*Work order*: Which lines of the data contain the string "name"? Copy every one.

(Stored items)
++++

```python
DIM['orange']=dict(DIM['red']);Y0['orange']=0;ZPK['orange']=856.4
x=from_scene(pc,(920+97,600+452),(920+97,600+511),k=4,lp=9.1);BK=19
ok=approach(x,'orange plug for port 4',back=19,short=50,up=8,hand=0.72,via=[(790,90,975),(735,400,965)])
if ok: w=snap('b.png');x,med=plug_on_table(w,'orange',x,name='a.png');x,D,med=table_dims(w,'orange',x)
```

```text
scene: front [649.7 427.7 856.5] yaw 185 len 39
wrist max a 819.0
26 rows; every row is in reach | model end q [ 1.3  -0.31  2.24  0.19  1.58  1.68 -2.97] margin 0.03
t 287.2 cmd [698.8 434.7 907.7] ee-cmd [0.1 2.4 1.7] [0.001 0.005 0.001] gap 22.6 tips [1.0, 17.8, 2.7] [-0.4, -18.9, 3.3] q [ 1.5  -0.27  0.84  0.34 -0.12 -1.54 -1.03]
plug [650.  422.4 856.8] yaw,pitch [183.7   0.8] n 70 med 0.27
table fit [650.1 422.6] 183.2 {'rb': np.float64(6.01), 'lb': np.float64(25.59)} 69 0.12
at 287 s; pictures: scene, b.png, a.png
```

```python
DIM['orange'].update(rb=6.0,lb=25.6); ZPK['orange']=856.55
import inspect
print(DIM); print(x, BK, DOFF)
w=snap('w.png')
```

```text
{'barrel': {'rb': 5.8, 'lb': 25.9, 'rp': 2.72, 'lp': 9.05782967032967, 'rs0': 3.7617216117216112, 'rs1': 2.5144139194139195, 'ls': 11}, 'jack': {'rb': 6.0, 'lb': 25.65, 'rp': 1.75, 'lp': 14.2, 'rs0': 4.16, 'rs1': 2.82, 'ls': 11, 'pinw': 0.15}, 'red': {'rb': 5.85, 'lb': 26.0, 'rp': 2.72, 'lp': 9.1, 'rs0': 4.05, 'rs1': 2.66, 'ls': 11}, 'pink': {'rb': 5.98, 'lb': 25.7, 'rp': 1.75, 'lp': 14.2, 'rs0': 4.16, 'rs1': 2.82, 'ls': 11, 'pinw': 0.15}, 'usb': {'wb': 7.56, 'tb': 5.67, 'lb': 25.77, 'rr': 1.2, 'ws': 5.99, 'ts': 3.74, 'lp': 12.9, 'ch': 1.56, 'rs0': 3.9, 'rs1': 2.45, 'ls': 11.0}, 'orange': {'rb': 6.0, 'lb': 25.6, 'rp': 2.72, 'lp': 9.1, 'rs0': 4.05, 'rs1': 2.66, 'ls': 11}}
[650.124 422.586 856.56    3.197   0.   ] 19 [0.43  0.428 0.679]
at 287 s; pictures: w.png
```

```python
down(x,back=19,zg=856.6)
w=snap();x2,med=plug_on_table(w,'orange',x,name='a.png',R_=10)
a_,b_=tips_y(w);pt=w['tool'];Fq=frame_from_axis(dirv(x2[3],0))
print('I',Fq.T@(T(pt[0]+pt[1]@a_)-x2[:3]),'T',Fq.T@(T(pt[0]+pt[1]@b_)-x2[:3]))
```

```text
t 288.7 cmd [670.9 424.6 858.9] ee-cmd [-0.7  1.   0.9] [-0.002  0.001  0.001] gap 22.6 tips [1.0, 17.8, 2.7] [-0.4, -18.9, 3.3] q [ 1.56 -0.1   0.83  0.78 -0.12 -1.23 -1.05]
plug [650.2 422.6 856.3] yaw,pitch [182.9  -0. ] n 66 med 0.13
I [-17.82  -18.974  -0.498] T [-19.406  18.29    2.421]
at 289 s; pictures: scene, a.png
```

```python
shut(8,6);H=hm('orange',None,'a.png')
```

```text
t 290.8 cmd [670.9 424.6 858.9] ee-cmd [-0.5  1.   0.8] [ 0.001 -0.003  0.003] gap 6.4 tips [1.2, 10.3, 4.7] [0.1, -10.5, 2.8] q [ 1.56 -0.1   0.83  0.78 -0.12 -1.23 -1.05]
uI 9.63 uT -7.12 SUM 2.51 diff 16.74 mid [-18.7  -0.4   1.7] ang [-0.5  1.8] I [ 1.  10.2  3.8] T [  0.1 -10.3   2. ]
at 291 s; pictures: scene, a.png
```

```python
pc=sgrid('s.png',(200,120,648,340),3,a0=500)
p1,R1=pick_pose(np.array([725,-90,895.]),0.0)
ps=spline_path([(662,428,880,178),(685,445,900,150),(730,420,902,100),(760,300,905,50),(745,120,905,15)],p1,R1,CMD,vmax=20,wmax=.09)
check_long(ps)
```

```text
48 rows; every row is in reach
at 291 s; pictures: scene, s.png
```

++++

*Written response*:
if ok: w=snap('b.png');x,med=plug_on_table(w,'orange',x,name='a.png');x,D,med=table_dims(w,'orange',x)
w=snap();x2,med=plug_on_table(w,'orange',x,name='a.png',R_=10)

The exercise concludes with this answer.